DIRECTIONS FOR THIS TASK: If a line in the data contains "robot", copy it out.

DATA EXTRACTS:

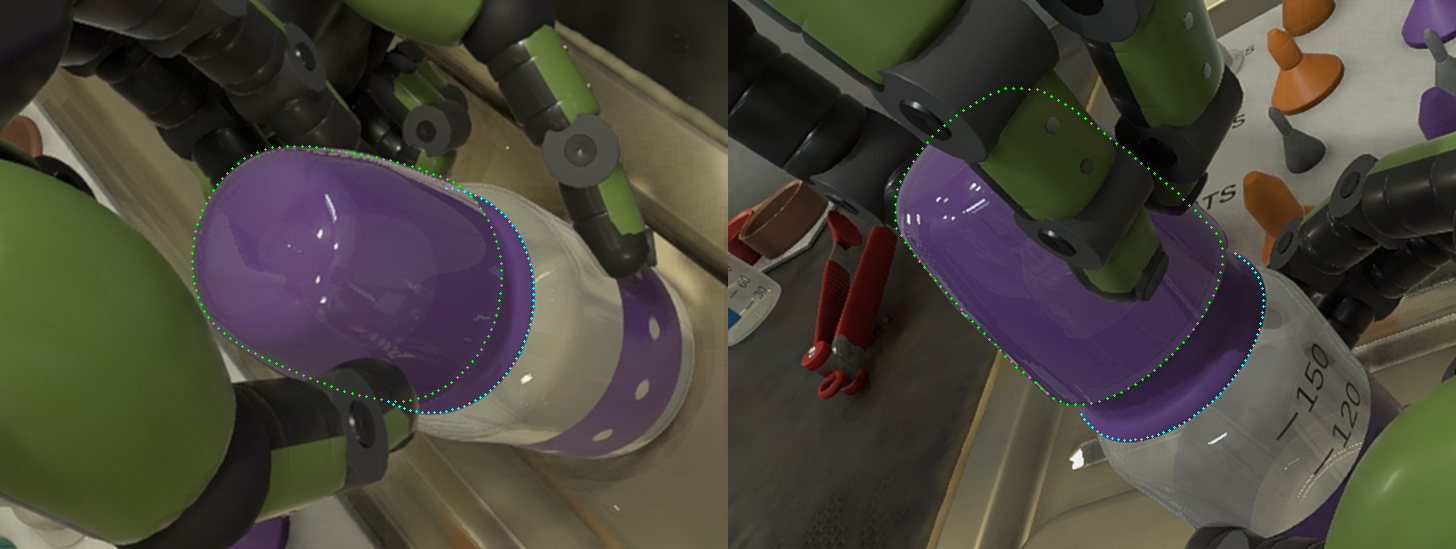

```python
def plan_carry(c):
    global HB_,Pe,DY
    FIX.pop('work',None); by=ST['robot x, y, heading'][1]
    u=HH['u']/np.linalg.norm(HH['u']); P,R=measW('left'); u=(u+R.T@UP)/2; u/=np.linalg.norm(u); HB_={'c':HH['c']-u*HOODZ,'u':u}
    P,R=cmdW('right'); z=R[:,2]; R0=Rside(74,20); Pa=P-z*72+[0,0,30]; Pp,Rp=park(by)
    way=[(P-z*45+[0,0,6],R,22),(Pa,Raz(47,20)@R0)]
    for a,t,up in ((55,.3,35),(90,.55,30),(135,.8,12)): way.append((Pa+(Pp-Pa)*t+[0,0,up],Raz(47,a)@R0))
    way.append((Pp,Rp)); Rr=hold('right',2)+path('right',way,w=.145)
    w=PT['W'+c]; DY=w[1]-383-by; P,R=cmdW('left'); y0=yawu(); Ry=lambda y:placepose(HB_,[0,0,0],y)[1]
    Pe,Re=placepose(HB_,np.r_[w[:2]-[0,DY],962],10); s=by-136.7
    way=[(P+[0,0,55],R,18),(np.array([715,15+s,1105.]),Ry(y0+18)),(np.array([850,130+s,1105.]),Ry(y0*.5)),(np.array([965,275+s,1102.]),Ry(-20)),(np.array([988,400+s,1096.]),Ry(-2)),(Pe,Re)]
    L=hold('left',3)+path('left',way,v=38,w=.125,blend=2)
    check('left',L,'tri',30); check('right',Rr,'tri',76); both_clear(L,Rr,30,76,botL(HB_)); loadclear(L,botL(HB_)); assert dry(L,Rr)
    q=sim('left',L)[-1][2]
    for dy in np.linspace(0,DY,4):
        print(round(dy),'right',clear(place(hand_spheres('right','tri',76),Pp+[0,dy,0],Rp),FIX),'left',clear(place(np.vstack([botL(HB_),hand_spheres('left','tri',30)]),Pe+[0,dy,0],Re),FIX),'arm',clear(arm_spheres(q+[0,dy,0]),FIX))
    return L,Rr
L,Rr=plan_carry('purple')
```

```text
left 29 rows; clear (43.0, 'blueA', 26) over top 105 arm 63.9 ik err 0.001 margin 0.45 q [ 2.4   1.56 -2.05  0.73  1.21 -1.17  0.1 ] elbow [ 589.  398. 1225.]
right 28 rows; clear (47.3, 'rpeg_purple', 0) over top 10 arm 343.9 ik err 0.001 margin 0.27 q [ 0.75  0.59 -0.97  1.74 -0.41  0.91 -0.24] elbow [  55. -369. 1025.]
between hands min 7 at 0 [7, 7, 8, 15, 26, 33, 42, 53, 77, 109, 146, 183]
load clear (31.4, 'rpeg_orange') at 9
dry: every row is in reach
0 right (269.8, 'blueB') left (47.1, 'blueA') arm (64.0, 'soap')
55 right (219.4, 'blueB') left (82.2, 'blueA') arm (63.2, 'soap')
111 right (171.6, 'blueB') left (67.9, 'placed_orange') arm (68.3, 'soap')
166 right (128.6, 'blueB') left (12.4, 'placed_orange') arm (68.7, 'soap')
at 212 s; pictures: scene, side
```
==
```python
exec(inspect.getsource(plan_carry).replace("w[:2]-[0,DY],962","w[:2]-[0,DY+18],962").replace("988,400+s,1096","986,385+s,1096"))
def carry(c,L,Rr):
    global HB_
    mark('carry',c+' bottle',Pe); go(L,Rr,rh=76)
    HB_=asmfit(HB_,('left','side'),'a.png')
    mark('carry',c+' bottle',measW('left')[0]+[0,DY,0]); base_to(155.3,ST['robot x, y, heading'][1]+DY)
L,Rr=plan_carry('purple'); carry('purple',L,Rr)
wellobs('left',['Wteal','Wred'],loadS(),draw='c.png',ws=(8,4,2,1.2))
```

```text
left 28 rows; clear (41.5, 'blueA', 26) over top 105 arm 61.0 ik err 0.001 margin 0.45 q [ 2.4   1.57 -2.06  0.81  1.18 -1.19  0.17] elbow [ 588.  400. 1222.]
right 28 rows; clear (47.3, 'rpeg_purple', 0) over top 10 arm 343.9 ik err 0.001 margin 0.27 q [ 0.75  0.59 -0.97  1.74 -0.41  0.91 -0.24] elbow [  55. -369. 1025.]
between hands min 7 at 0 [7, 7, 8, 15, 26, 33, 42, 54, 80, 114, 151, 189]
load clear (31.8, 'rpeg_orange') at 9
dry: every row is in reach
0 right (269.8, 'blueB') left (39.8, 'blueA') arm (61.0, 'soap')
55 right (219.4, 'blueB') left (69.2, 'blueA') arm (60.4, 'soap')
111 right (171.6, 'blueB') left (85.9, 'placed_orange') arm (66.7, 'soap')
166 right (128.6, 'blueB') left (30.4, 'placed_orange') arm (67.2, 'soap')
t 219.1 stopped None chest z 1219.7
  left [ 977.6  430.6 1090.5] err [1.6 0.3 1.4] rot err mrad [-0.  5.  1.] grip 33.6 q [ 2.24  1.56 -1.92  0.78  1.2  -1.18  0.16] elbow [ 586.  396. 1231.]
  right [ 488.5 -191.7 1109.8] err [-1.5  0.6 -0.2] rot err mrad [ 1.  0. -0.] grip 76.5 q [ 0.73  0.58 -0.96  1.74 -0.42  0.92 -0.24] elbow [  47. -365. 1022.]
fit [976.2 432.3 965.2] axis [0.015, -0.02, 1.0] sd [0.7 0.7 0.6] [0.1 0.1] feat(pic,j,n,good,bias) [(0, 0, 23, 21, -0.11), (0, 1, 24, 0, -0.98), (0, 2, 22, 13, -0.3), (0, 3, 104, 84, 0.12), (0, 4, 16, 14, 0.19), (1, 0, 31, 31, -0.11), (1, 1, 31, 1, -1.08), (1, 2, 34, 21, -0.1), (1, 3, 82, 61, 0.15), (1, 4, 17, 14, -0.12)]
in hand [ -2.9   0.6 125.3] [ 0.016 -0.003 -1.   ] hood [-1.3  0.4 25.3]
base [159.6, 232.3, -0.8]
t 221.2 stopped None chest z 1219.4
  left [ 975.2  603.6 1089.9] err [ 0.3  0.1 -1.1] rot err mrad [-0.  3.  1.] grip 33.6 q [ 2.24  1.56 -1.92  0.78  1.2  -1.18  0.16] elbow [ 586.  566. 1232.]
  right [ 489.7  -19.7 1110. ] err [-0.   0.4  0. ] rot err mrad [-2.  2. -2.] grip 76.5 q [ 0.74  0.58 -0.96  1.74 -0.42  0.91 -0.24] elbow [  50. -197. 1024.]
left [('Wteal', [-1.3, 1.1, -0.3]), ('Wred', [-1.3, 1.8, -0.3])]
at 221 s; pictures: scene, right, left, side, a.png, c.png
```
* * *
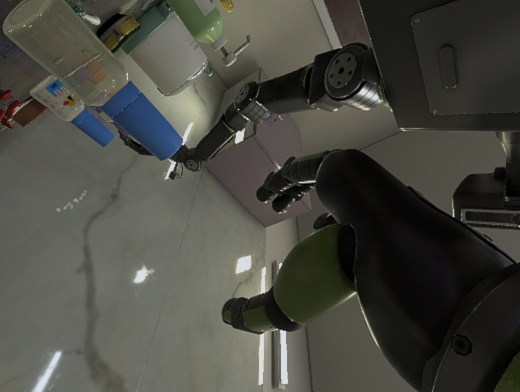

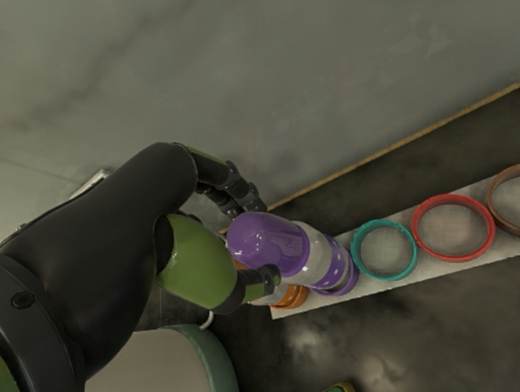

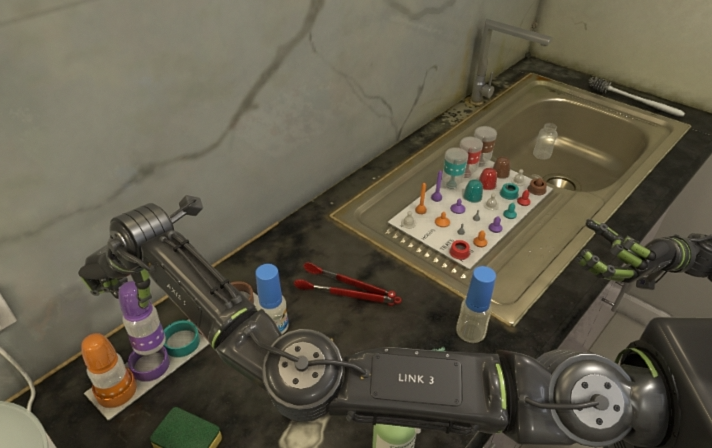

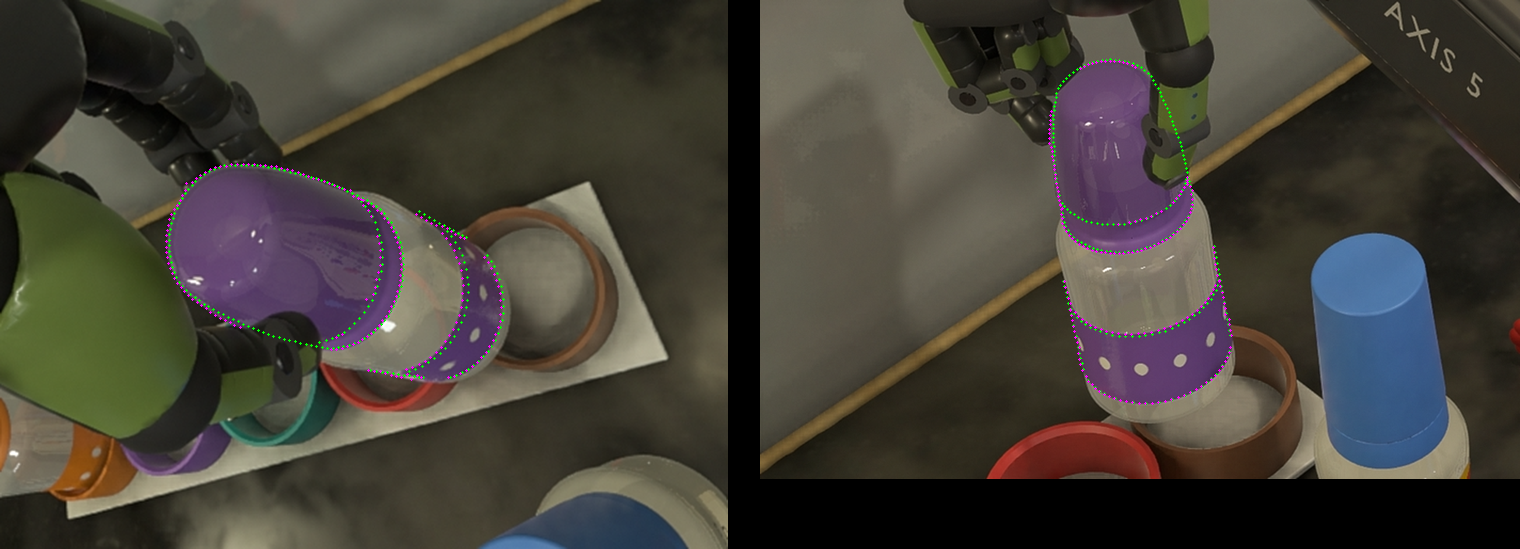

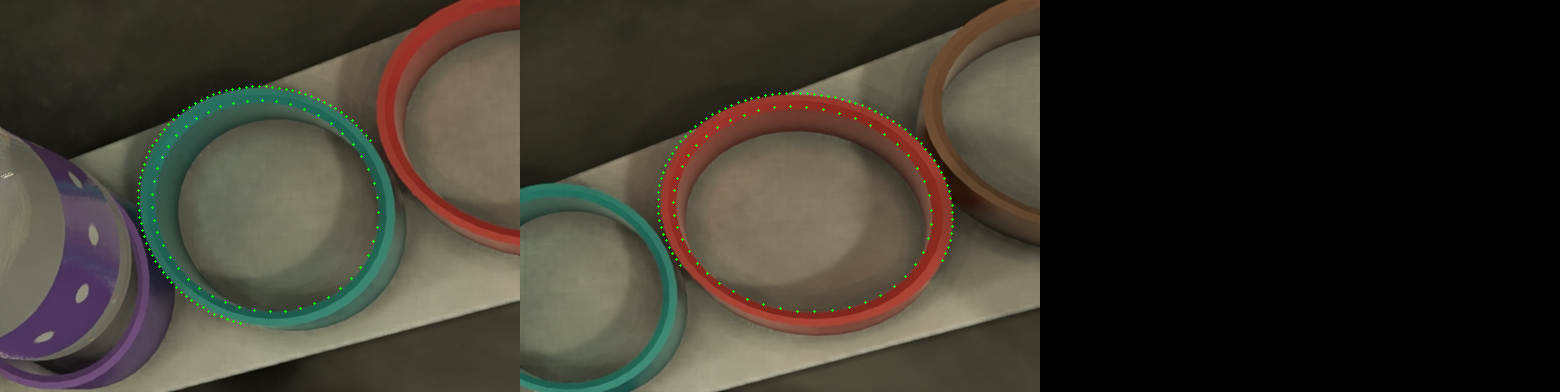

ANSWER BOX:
    FIX.pop('work',None); by=ST['robot x, y, heading'][1]
    mark('carry',c+' bottle',measW('left')[0]+[0,DY,0]); base_to(155.3,ST['robot x, y, heading'][1]+DY)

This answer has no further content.